Последнее странствие Сутина - Ральф Дутли
Шрифт:
Интервал:
О власть консьержей! Огромный глаз, от которого не укроется никто чужой, чуткое ухо, улавливающее каждый шаг и отголосок. Всё видят, всё слышат, даже мышь, забежавшая в ворота, и та не останется незамеченной. Профессиональная честь требовала не упускать из виду ничего, что происходит у входа, четко подмечать каждое перемещение. Работа швейцара учит недоверчивости.
У вас гость, месье Лалоэ?
Да, кузен с севера, он уже завтра уезжает.

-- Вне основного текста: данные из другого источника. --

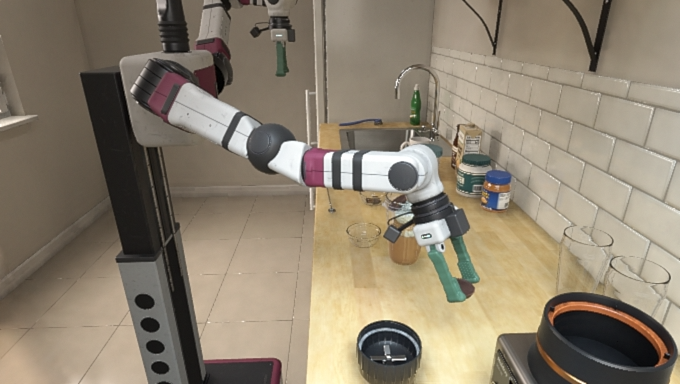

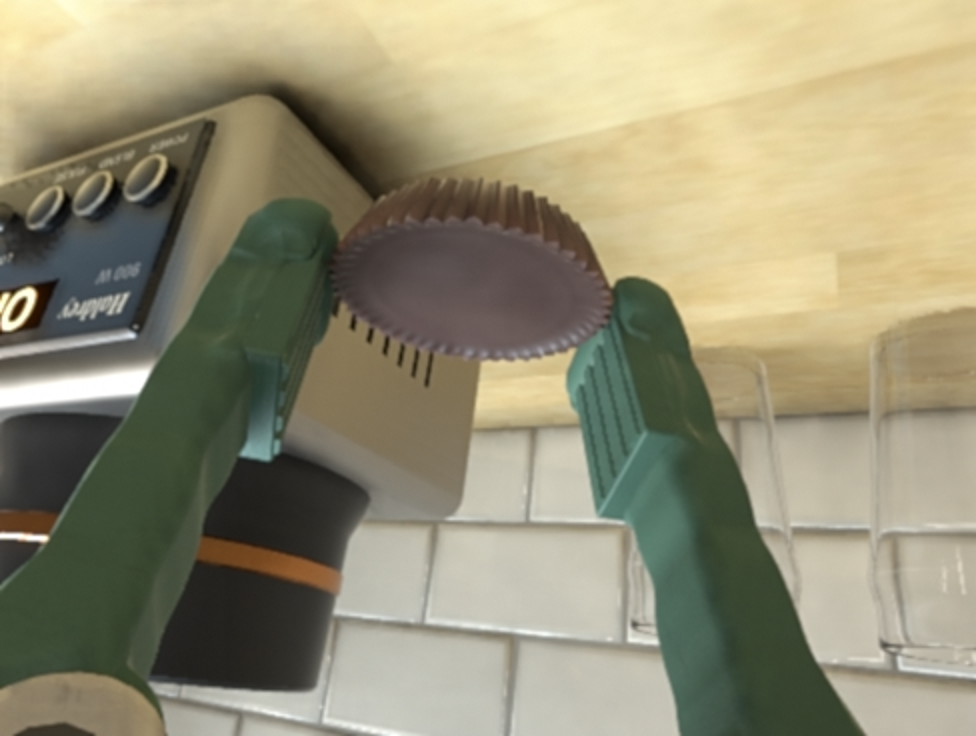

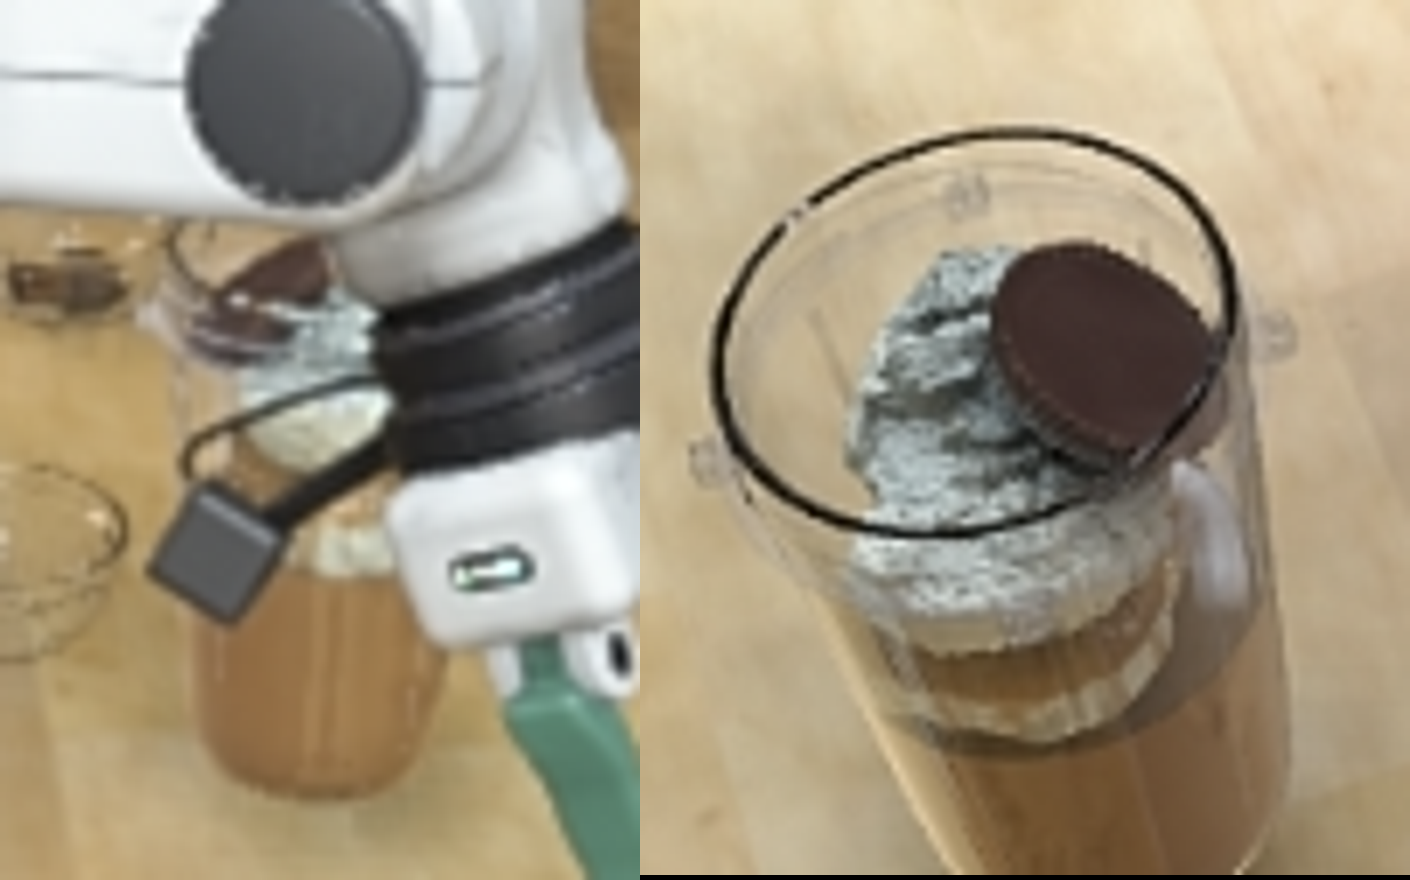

Со времени великого исхода в мае сорокового, разорванного бомбардировщиками бегства из северных областей Франции, когда разом тронулись с места семь миллионов человек с бадьями и матрасами, это могло сойти за правду. Все страны света сходятся в Париже. Но глаз бдителен. Всякий раз, когда фальшивые кузены поздно вечером выскальзывают из дома и немного погодя возвращаются, консьерж резким движением отодвигает большую штору стеклянной конторки и пристально их разглядывает. Дает понять, что он что-то почуял, ни одна пылинка не может проникнуть в дом без его ведома. Приезжие обязаны регистрироваться, сведения передаются полиции, а та сообщает их куда следует.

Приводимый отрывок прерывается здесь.